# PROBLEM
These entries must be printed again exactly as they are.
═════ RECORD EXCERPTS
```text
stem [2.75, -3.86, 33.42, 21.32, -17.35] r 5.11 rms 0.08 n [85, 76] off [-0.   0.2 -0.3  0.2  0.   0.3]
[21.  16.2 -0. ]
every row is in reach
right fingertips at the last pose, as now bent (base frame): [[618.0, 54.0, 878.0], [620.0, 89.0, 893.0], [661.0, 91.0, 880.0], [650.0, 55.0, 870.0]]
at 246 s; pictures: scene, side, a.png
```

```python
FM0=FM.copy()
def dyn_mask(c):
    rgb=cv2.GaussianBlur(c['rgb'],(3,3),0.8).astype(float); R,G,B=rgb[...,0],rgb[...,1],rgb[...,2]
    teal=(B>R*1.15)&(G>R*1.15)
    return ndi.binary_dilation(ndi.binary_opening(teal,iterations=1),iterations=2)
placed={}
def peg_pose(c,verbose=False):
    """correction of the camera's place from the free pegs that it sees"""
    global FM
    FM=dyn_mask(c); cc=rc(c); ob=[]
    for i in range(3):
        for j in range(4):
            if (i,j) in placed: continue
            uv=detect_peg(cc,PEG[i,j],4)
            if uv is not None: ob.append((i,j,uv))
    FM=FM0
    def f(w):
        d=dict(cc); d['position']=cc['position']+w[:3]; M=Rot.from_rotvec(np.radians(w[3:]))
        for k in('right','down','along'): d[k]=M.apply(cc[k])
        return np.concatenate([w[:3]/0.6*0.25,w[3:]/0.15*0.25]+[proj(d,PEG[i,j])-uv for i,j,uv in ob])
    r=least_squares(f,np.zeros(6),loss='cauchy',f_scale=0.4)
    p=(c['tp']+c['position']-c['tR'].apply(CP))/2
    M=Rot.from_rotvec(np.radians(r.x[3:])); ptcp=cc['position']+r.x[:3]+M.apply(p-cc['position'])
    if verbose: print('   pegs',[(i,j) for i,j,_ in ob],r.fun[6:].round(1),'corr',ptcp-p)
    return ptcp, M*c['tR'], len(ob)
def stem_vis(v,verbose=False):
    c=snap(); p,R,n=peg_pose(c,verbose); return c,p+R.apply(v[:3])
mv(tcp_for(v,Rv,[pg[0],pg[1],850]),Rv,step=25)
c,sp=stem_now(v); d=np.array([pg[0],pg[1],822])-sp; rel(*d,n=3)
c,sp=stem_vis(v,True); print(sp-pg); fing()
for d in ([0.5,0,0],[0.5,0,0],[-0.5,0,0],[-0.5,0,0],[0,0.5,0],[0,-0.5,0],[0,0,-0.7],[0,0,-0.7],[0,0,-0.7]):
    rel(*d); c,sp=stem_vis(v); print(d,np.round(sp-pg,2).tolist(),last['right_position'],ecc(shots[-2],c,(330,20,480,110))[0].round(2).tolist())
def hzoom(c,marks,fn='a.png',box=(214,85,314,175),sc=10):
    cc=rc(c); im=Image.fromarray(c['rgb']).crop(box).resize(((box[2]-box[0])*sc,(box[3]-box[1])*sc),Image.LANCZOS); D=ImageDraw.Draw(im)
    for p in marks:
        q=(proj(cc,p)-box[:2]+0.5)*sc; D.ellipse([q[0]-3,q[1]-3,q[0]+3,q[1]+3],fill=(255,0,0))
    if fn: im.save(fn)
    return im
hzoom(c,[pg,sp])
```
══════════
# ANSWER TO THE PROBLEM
```text
stem [2.75, -3.86, 33.42, 21.32, -17.35] r 5.11 rms 0.08 n [85, 76] off [-0.   0.2 -0.3  0.2  0.   0.3]
[21.  16.2 -0. ]
every row is in reach
right fingertips at the last pose, as now bent (base frame): [[618.0, 54.0, 878.0], [620.0, 89.0, 893.0], [661.0, 91.0, 880.0], [650.0, 55.0, 870.0]]
at 246 s; pictures: scene, side, a.png
```

```python
FM0=FM.copy()
def dyn_mask(c):
    rgb=cv2.GaussianBlur(c['rgb'],(3,3),0.8).astype(float); R,G,B=rgb[...,0],rgb[...,1],rgb[...,2]
    teal=(B>R*1.15)&(G>R*1.15)
    return ndi.binary_dilation(ndi.binary_opening(teal,iterations=1),iterations=2)
placed={}
def peg_pose(c,verbose=False):
    """correction of the camera's place from the free pegs that it sees"""
    global FM
    FM=dyn_mask(c); cc=rc(c); ob=[]
    for i in range(3):
        for j in range(4):
            if (i,j) in placed: continue
            uv=detect_peg(cc,PEG[i,j],4)
            if uv is not None: ob.append((i,j,uv))
    FM=FM0
    def f(w):
        d=dict(cc); d['position']=cc['position']+w[:3]; M=Rot.from_rotvec(np.radians(w[3:]))
        for k in('right','down','along'): d[k]=M.apply(cc[k])
        return np.concatenate([w[:3]/0.6*0.25,w[3:]/0.15*0.25]+[proj(d,PEG[i,j])-uv for i,j,uv in ob])
    r=least_squares(f,np.zeros(6),loss='cauchy',f_scale=0.4)
    p=(c['tp']+c['position']-c['tR'].apply(CP))/2
    M=Rot.from_rotvec(np.radians(r.x[3:])); ptcp=cc['position']+r.x[:3]+M.apply(p-cc['position'])
    if verbose: print('   pegs',[(i,j) for i,j,_ in ob],r.fun[6:].round(1),'corr',ptcp-p)
    return ptcp, M*c['tR'], len(ob)
def stem_vis(v,verbose=False):
    c=snap(); p,R,n=peg_pose(c,verbose); return c,p+R.apply(v[:3])
mv(tcp_for(v,Rv,[pg[0],pg[1],850]),Rv,step=25)
c,sp=stem_now(v); d=np.array([pg[0],pg[1],822])-sp; rel(*d,n=3)
c,sp=stem_vis(v,True); print(sp-pg); fing()
for d in ([0.5,0,0],[0.5,0,0],[-0.5,0,0],[-0.5,0,0],[0,0.5,0],[0,-0.5,0],[0,0,-0.7],[0,0,-0.7],[0,0,-0.7]):
    rel(*d); c,sp=stem_vis(v); print(d,np.round(sp-pg,2).tolist(),last['right_position'],ecc(shots[-2],c,(330,20,480,110))[0].round(2).tolist())
def hzoom(c,marks,fn='a.png',box=(214,85,314,175),sc=10):
    cc=rc(c); im=Image.fromarray(c['rgb']).crop(box).resize(((box[2]-box[0])*sc,(box[3]-box[1])*sc),Image.LANCZOS); D=ImageDraw.Draw(im)
    for p in marks:
        q=(proj(cc,p)-box[:2]+0.5)*sc; D.ellipse([q[0]-3,q[1]-3,q[0]+3,q[1]+3],fill=(255,0,0))
    if fn: im.save(fn)
    return im
hzoom(c,[pg,sp])
```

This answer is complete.